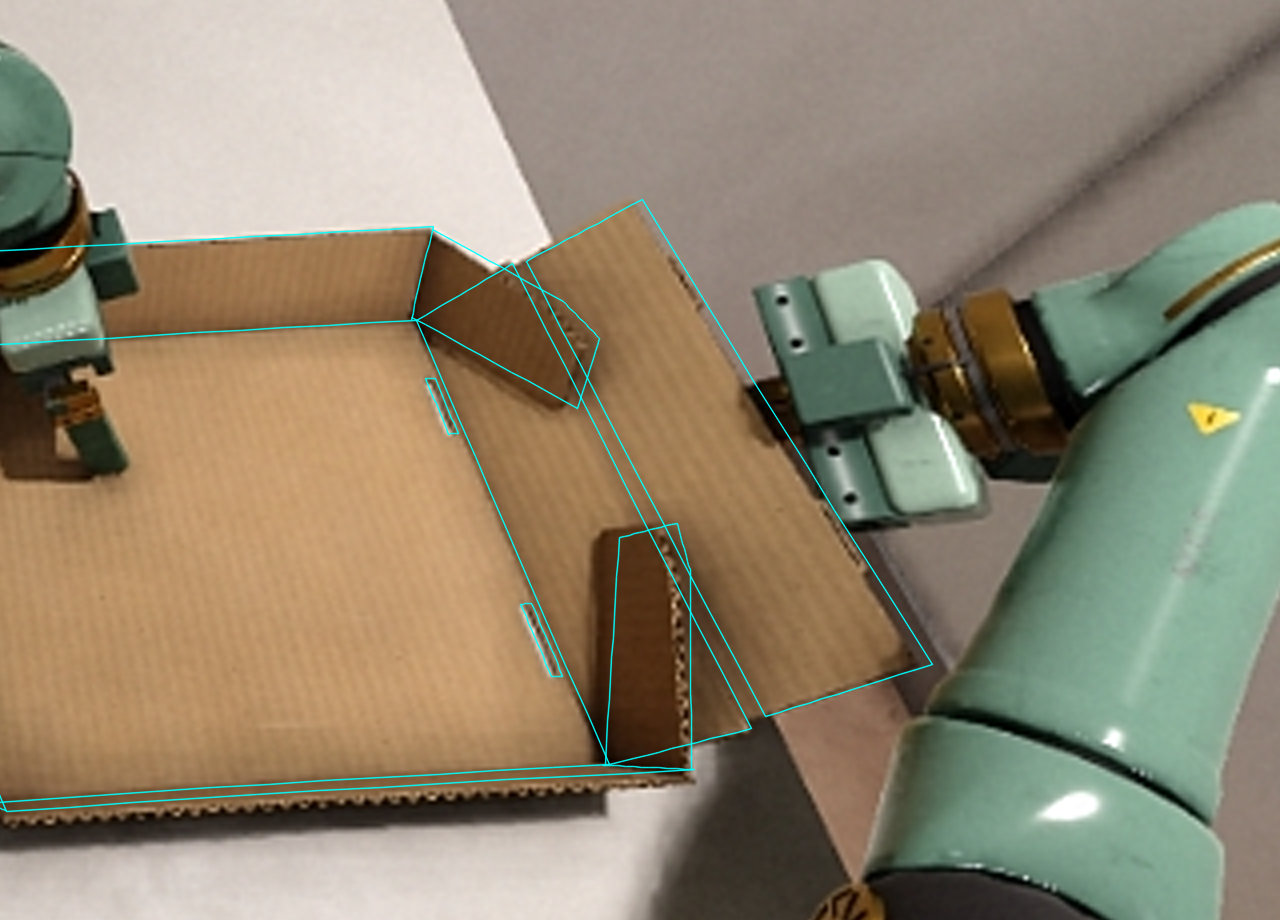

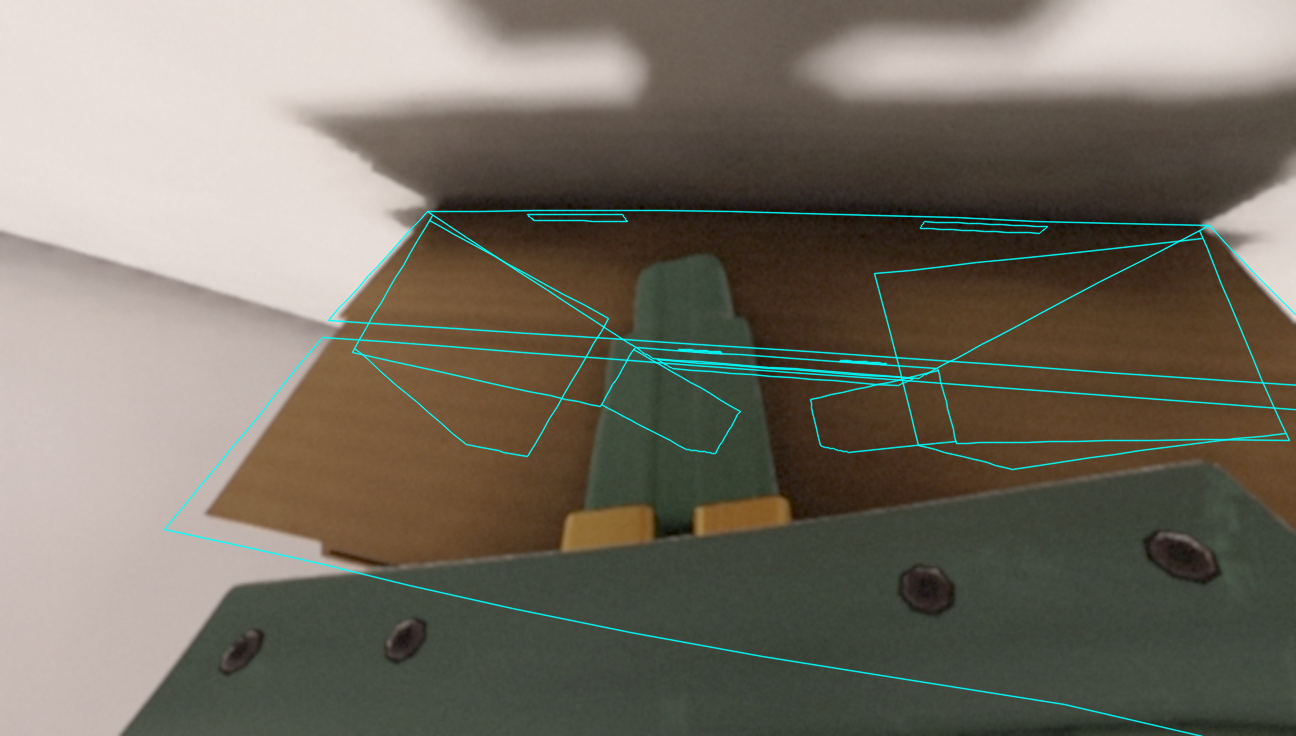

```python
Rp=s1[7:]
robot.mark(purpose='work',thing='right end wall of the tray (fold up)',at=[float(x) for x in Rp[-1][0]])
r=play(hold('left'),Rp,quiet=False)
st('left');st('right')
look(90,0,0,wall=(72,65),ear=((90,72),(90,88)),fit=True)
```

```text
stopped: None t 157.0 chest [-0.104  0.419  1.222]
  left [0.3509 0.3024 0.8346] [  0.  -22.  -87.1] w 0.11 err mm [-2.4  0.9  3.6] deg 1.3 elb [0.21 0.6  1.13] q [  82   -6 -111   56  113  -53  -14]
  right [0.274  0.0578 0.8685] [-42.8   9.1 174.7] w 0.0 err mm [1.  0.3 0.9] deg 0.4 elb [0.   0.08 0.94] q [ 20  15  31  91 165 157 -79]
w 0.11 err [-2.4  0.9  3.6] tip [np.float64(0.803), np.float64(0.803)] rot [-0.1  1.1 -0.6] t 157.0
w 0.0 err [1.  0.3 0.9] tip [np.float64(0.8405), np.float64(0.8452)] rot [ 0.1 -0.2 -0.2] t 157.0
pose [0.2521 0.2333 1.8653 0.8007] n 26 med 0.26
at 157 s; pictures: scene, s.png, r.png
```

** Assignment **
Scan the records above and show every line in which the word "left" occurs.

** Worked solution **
r=play(hold('left'),Rp,quiet=False)
st('left');st('right')
  left [0.3509 0.3024 0.8346] [  0.  -22.  -87.1] w 0.11 err mm [-2.4  0.9  3.6] deg 1.3 elb [0.21 0.6  1.13] q [  82   -6 -111   56  113  -53  -14]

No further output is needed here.